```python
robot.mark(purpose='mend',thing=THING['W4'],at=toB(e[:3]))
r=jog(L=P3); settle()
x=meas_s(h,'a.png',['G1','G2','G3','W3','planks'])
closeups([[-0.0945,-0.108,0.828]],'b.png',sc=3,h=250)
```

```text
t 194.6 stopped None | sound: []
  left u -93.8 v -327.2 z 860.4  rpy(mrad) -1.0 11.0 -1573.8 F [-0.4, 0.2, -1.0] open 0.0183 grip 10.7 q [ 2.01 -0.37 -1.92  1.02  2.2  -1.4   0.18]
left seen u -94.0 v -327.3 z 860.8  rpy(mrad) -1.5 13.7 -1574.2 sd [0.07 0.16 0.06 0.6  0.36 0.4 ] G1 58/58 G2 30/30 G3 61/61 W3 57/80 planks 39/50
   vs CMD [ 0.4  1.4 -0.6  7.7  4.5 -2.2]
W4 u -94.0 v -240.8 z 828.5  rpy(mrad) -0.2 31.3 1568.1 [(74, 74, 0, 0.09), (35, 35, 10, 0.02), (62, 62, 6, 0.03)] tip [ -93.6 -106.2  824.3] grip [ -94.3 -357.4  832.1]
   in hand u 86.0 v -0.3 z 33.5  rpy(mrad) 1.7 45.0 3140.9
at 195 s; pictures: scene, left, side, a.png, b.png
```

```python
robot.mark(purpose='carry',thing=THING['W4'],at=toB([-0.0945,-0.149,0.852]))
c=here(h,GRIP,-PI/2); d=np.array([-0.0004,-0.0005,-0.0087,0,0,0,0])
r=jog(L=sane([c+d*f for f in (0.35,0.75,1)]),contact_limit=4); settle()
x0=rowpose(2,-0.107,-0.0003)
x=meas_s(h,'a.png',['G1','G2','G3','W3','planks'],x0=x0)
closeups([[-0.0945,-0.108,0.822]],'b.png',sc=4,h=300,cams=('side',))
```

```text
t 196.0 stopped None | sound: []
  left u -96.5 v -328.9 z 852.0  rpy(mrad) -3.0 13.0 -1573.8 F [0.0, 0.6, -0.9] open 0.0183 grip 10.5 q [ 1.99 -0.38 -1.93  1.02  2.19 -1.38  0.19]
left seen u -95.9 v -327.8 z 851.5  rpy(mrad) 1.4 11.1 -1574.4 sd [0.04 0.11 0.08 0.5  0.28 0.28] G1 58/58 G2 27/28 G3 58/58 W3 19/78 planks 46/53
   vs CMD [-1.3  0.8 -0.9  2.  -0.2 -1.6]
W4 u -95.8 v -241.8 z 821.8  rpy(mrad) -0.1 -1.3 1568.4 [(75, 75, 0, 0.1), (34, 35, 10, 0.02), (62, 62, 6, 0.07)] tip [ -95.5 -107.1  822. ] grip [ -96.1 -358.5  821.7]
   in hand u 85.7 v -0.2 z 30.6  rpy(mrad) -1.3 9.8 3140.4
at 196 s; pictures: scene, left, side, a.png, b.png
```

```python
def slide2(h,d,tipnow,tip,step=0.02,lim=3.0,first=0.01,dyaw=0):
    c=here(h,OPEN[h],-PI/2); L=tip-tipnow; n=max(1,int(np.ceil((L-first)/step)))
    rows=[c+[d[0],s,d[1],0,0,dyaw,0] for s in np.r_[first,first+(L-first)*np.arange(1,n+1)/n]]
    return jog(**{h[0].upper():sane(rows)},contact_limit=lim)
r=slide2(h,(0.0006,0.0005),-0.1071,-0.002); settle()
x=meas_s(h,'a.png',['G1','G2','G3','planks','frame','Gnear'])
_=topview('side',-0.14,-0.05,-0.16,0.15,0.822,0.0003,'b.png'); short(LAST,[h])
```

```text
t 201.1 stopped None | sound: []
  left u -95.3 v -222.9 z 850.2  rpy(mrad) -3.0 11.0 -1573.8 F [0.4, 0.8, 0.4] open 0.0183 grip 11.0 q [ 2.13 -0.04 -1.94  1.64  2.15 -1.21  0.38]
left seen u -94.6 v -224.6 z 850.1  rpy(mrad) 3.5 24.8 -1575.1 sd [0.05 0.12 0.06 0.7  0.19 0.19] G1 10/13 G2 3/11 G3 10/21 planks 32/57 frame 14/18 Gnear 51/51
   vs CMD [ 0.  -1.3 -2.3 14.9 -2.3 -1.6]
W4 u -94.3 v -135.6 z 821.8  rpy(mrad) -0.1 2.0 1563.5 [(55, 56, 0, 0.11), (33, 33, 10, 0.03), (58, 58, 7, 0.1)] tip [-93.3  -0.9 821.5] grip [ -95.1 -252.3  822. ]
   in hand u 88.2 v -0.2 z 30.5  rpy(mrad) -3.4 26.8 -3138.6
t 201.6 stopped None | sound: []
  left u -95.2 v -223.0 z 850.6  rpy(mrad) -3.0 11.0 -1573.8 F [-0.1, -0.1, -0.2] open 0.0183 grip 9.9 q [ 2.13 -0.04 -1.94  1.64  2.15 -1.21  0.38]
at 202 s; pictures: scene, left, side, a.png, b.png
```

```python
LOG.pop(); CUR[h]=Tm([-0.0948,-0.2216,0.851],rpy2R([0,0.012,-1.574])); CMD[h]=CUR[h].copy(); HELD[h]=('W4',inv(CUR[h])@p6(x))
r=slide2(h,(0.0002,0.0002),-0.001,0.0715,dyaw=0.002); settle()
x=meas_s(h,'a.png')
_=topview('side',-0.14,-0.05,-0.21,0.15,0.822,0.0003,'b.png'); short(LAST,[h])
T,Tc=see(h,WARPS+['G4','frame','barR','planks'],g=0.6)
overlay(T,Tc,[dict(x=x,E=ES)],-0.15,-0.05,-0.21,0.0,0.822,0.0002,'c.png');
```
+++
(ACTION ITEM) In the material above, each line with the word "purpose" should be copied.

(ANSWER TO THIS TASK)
robot.mark(purpose='mend',thing=THING['W4'],at=toB(e[:3]))
robot.mark(purpose='carry',thing=THING['W4'],at=toB([-0.0945,-0.149,0.852]))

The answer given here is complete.